Show that if $G$ is a critical graph on $n$ vertices then $|E|\geq {n\choose 2}-{n-8\choose 2}.$ Hint: use Bollobas's theorem. The one mentioned here http://uniformlyatrandom.wordpress.com/2008/11/15/a-theorem-of-bollobas/
For the first question I have an idea, let's build n/10 connected components so they all are $K_{10}$ and remove one edge. this will give us $K_{9}$ in all of them - when we add back the edge we get $K_{10}$. Between every component - let's between component A and component B. For every vertex in A we'll add 8 edges to B (doesn't matter which as long as they go from A to B). If we add another edge to go from A to B we'll get an edge from A with the degree 9 (as needed). also we already know each vertex in B had the degree 8 at least. If the edge "hit" a vertex in B with the degree 8 - this new edge will be the 9 - so we got 10 vertices which all of them have the degree 9.
Can't really understand how to infer the amount ${n\choose 2}-{n-8\choose 2}.$ Also can't explain what happens if n modulo 10 isn't 0. Have no idea how to solve 2.
I think I have a solution.

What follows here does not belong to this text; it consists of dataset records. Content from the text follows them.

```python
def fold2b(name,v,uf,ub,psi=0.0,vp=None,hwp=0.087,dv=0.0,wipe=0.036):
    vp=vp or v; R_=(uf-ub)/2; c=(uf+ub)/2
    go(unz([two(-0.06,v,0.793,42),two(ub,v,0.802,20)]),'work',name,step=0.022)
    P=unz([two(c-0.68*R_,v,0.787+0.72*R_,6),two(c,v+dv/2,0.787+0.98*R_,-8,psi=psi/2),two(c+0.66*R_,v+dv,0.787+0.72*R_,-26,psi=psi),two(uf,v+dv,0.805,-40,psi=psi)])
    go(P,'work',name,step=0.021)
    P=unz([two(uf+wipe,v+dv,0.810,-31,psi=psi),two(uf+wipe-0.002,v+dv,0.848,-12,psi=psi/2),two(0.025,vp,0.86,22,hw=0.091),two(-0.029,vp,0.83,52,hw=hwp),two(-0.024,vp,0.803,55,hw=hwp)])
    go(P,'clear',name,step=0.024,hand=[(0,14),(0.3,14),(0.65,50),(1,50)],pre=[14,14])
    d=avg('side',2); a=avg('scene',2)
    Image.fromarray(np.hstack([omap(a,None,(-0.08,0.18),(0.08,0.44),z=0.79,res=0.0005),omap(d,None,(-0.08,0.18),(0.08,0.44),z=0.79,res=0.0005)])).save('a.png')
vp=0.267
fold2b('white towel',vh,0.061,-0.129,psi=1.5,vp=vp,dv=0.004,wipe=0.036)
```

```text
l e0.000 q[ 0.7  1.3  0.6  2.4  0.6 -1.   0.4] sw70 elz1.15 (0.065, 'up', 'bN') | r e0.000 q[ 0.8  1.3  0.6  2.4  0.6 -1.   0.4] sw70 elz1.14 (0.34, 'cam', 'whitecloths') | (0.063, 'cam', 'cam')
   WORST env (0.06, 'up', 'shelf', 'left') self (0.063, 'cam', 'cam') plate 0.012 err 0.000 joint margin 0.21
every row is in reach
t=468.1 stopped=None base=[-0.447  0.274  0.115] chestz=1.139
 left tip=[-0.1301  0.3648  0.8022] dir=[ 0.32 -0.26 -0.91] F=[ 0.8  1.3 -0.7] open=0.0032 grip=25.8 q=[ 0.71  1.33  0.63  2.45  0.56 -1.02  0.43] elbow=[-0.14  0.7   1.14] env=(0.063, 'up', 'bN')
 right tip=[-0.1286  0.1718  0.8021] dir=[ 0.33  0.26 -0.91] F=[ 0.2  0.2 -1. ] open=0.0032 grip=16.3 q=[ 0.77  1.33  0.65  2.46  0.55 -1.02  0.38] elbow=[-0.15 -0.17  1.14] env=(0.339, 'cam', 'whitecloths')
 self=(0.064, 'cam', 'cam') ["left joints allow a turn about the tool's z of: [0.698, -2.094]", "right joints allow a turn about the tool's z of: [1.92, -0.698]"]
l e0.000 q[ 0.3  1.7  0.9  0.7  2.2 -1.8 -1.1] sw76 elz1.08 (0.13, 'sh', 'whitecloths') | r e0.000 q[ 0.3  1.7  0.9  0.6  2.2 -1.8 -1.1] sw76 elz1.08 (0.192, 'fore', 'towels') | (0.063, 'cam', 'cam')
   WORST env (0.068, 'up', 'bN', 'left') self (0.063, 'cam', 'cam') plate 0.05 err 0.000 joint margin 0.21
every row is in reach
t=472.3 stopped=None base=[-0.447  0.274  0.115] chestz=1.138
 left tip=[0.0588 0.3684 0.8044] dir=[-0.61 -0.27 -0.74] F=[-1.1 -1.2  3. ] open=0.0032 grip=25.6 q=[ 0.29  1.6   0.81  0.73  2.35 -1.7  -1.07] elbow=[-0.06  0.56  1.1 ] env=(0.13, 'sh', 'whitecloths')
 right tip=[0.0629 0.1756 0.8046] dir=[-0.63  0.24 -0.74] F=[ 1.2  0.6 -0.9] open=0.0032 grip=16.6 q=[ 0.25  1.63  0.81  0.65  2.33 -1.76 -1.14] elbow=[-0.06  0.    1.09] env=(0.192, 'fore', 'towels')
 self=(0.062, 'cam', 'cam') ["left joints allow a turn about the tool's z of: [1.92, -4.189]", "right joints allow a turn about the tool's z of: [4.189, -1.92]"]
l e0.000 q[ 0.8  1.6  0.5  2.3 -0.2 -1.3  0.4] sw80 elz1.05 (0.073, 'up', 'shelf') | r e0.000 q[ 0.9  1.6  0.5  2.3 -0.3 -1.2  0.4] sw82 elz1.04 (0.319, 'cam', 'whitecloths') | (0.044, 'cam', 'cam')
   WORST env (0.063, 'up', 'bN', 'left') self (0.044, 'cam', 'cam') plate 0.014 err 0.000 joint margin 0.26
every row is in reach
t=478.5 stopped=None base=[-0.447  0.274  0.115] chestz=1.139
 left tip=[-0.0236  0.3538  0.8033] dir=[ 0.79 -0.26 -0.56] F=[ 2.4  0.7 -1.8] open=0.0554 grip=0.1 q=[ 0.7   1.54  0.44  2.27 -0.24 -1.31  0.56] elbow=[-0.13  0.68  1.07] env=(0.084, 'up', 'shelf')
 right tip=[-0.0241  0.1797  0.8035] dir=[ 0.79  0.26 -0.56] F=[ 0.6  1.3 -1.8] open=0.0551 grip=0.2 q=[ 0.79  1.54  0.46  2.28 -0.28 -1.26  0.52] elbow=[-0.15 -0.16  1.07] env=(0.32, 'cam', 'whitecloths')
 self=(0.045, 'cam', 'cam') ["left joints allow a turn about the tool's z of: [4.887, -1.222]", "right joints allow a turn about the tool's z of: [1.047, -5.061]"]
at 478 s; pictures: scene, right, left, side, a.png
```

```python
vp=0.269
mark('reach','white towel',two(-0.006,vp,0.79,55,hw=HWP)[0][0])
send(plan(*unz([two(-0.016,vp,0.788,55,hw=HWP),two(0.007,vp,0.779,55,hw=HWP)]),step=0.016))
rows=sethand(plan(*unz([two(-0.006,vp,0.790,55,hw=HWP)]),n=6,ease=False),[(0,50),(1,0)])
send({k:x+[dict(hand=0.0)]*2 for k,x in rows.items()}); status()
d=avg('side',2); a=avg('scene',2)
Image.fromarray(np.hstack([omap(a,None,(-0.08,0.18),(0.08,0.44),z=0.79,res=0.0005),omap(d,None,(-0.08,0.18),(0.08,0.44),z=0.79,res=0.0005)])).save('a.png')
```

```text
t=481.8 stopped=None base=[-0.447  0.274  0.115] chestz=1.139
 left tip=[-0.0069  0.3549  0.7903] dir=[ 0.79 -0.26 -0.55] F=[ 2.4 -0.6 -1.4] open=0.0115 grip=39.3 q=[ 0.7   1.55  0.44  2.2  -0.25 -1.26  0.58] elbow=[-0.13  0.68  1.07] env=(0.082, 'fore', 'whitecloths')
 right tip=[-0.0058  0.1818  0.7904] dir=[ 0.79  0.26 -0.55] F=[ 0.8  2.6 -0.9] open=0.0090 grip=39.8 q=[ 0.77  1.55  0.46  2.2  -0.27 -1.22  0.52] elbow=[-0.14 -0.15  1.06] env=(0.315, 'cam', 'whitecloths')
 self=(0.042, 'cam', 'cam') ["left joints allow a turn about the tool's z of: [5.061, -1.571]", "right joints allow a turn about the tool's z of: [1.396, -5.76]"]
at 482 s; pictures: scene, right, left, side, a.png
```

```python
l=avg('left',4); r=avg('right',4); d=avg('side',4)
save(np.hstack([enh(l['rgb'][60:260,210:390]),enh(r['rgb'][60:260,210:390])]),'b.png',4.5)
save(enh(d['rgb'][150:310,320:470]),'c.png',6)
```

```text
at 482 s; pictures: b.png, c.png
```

Take 8 vertices in random and connect them to every other vertex in G. So you have 8 vertices with the degree n-1. Every other vertex has the degree 8. Adding one edge will create 2 edges with a degree 9 + the 8 "original" vertices that are connected to them with degree of n-1. The number of edges in a complete n Graph MINUS the number of edges not in the graph is the answer.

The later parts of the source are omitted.